Rismon menyebut pemulihan nama baik tidak bisa dicapai melalui mekanisme keadilan restoratif maupun penghentian penyidikan.
Ia menegaskan, jika Jokowi sebagai pelapor ingin memulihkan nama baiknya, maka proses hukum seharusnya diselesaikan melalui persidangan.
Rismon menyatakan dirinya bersama tersangka lain memilih melanjutkan perkara hingga tuntas dan tidak menempuh jalan damai.
Menurutnya, restorative justice yang ditempuh Eggi Sudjana dan Damai Hari Lubis hanya membebaskan keduanya dari status tersangka.
Langkah tersebut dinilai tidak berkaitan langsung dengan upaya pemulihan nama baik Jokowi.
Kuasa hukum Rismon, Jahmada Girsang, turut menyoroti isi kesepakatan restorative justice yang tidak dibuka secara transparan ke publik.
Ia mempertanyakan poin-poin perjanjian yang menjadi syarat disetujuinya keadilan restoratif tersebut.
Jahmada juga menilai terdapat kejanggalan dalam proses pengajuan dan persetujuan restorative justice dari sisi waktu.
Menurutnya, prosedur tersebut seharusnya membutuhkan izin Ketua Pengadilan Negeri dengan tenggat waktu tertentu.

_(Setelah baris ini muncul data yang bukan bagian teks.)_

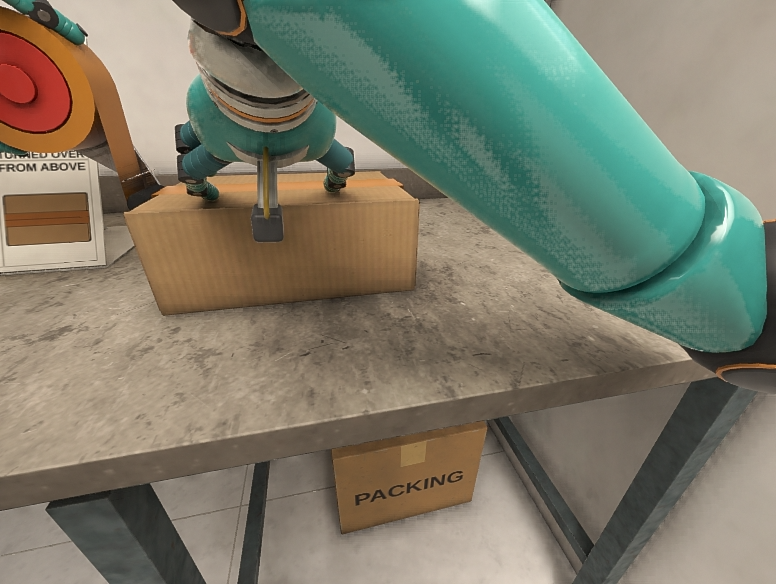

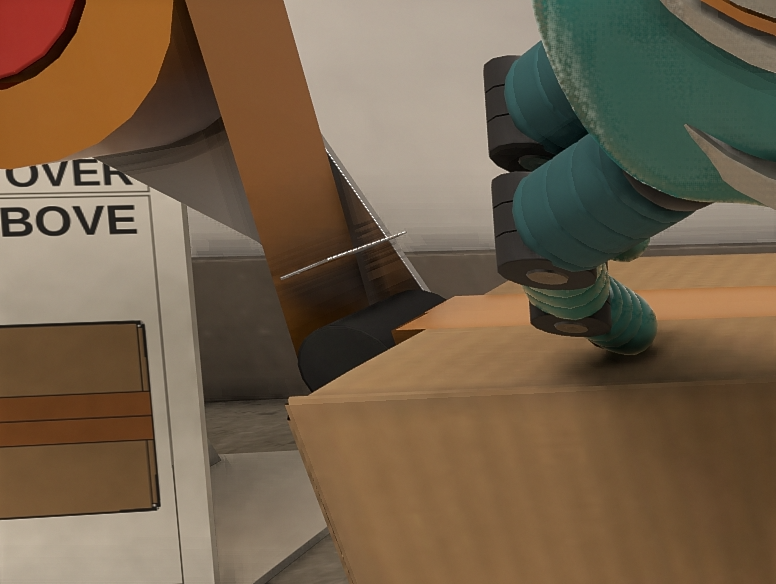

Sebelumnya, Eggi Sudjana dan Damai Hari Lubis dilepaskan dari status tersangka setelah Jokowi menyetujui permohonan restorative justice.
Penyidik kemudian menerbitkan surat perintah penghentian penyidikan atau SP3 terhadap keduanya.

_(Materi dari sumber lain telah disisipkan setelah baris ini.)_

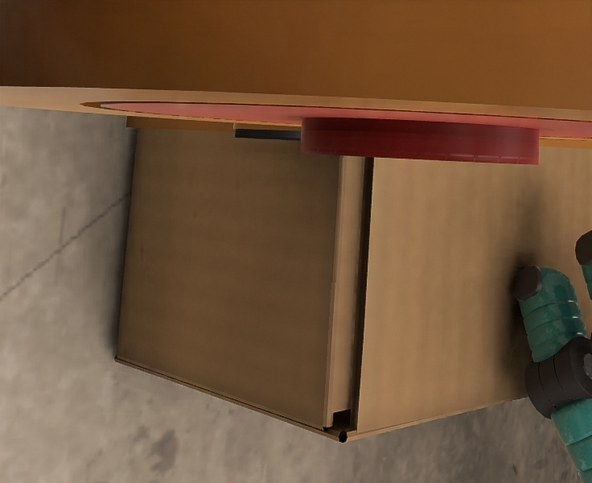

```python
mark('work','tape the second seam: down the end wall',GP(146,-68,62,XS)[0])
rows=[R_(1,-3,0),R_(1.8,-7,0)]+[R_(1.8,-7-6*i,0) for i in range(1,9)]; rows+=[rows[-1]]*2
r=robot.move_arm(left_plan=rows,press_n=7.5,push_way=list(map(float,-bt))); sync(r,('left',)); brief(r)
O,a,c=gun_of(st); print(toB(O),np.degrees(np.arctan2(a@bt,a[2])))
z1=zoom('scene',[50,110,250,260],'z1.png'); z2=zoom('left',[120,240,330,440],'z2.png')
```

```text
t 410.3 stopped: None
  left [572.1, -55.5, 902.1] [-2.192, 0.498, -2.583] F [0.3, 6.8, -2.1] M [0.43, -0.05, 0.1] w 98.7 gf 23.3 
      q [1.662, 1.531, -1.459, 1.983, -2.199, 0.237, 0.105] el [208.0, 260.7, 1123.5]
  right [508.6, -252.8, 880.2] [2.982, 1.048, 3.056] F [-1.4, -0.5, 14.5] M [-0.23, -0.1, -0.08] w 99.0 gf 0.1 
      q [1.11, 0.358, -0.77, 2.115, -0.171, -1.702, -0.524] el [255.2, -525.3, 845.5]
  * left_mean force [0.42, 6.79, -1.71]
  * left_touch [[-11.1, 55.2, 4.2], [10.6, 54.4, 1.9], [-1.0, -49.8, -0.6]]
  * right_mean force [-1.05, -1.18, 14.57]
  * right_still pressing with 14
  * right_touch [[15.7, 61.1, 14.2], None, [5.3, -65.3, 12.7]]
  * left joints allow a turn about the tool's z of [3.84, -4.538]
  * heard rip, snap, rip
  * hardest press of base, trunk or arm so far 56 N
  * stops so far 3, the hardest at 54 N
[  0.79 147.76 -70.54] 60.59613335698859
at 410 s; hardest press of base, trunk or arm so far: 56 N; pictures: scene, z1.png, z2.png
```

Polda Metro Jaya sendiri telah menetapkan delapan orang sebagai tersangka dalam kasus tudingan ijazah palsu Jokowi.
Para tersangka dijerat pasal pencemaran nama baik, fitnah, ujaran kebencian, serta manipulasi data elektronik.
Delapan tersangka tersebut dibagi ke dalam dua klaster berdasarkan peran dan perbuatannya.